For example, Sidewise uses the referrer (opening page's url) of each page to help it uniquely identify which page goes with which row in the tree (e.g. during session restore). Currently, this information can only be obtained in Chrome by asking each page for it. Similarly, Sidewise needs to communicate with each page to ensure that we have the correct page titles and favicons at all times.


Other features such as the Youtube timer also rely on this kind of page communication. And future features, such as "search text on all pages" from the sidebar, will require this permission as well.


The real problem, from an extension developer's perspective, is a lack of fine-grained control over what an extension needs to see on a page. Currently, it's basically an all-or-nothing affair. If I need one bit of information from a page, I have to request permission to see the whole page.


I will give some thought as to whether page-access could be made into an optional permission. Having it disabled would definitely impact some pretty core aspects of how Sidewise works, and I'm not sure the penalties in tree functionality/accuracy would be worth it.

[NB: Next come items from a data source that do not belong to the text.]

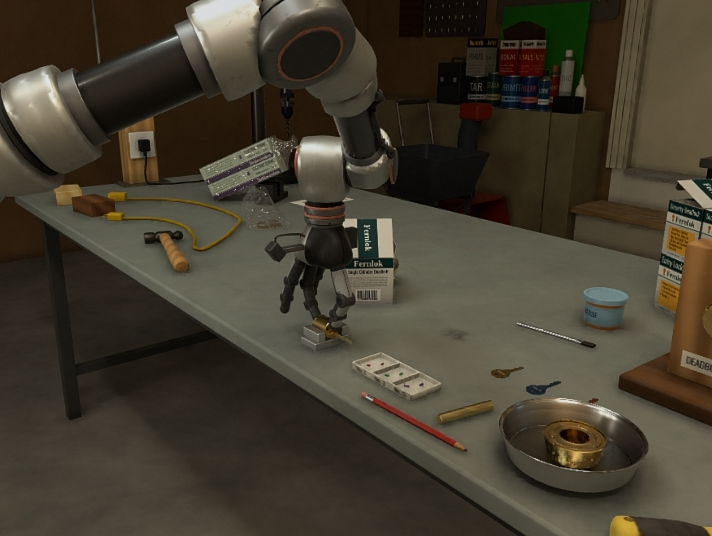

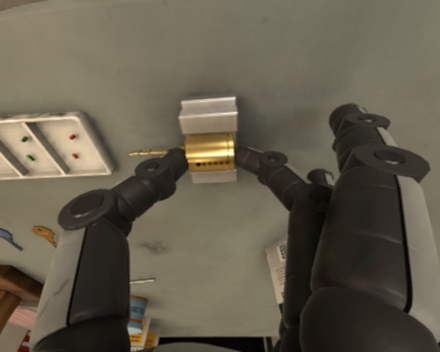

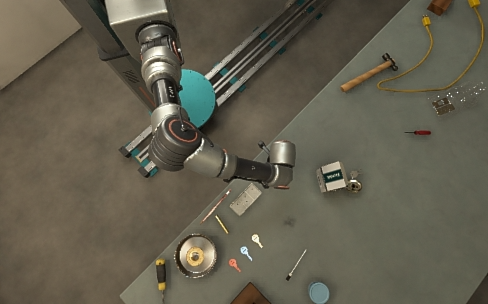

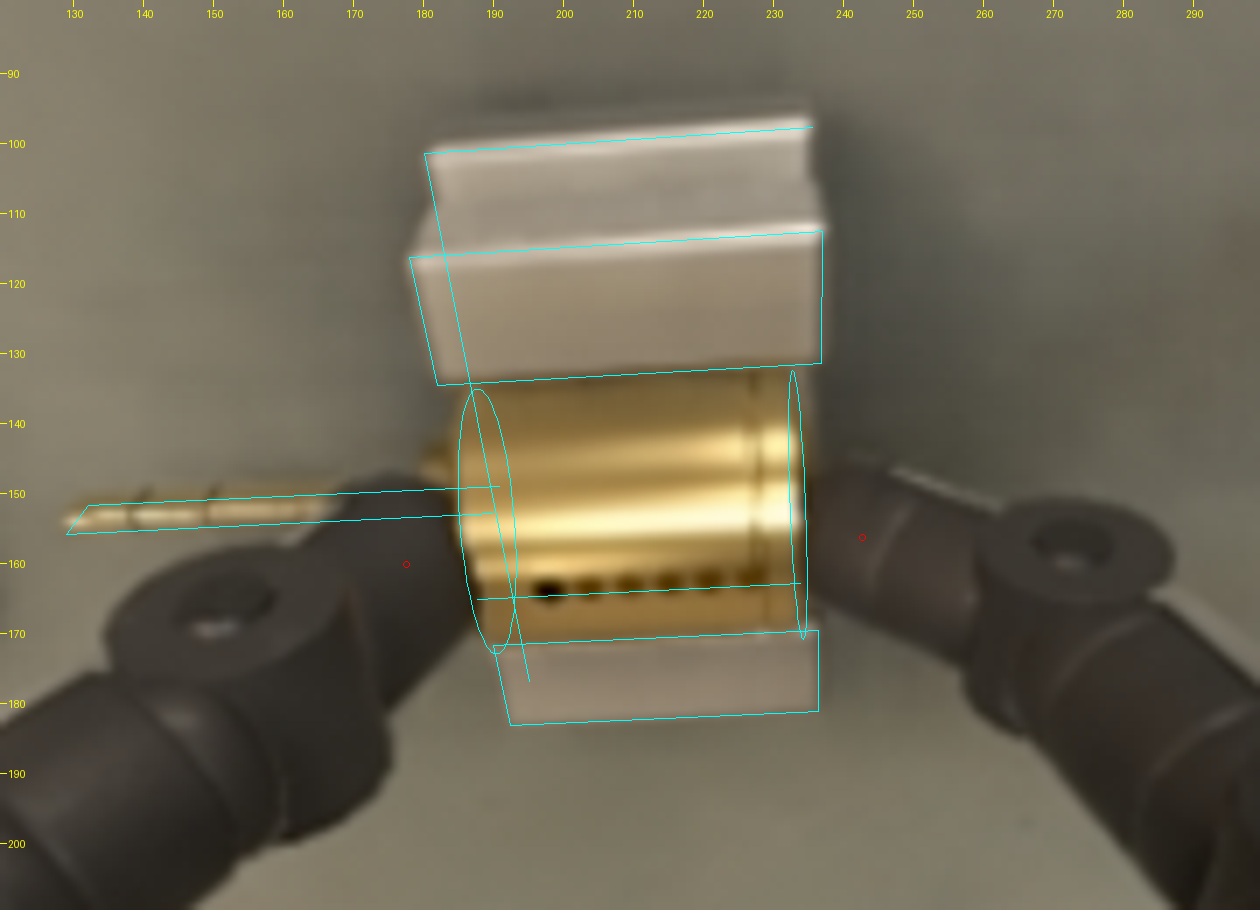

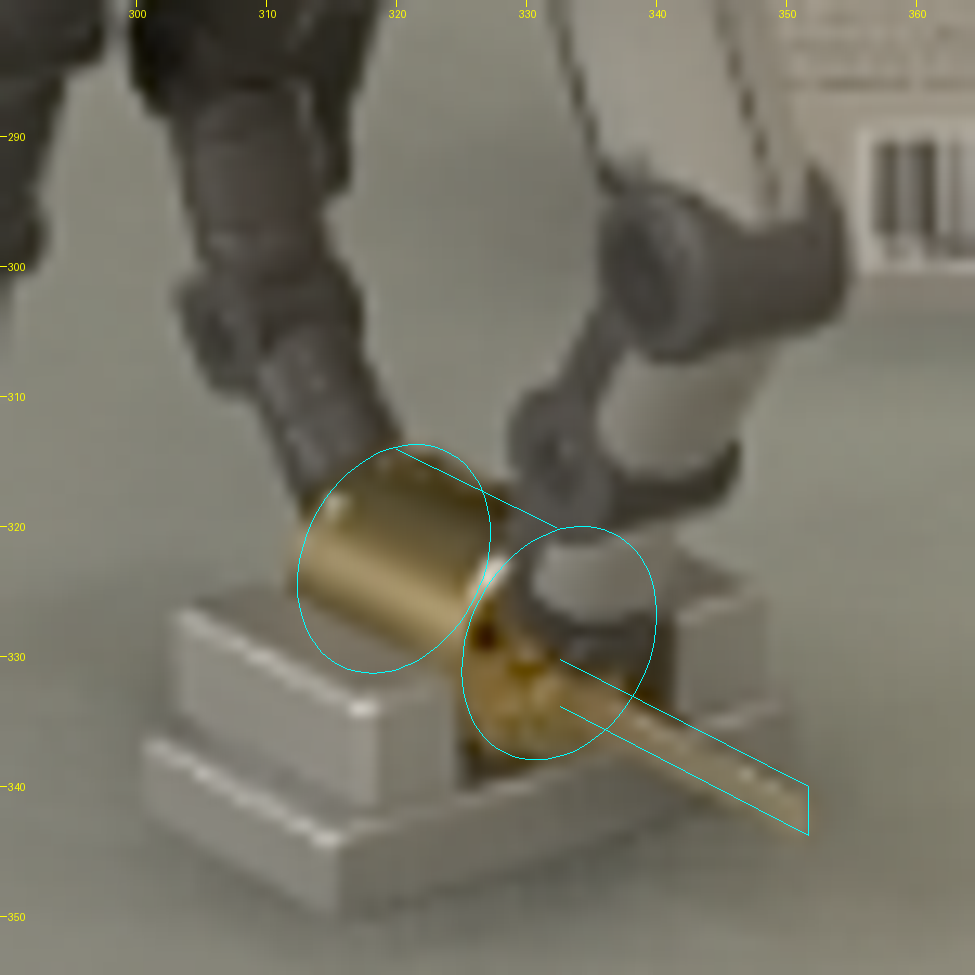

I suspect users might find the limitations it introduces to be annoying or confusing.


I will be open sourcing the Sidewise codebase in the not too distant future, at which point other developers can independently verify that Sidewise does not do anything bad with its access to these permissions.


Until then, the best I can offer you is my personal promise that Sidewise does not, and never will read or collect any of your personal information without your explicit permission.

I think the YouTube video timer feature is one of the things this extension requires that permission for. (Try playing a YouTube video and looking at the sidebar.)


As well as the Reddit and Groveshark features?

I think the YouTube video timer feature is one of the things this extension. (Try playing a YouTube video and looking at the sidebar.) As well as the Reddit and Groveshark features?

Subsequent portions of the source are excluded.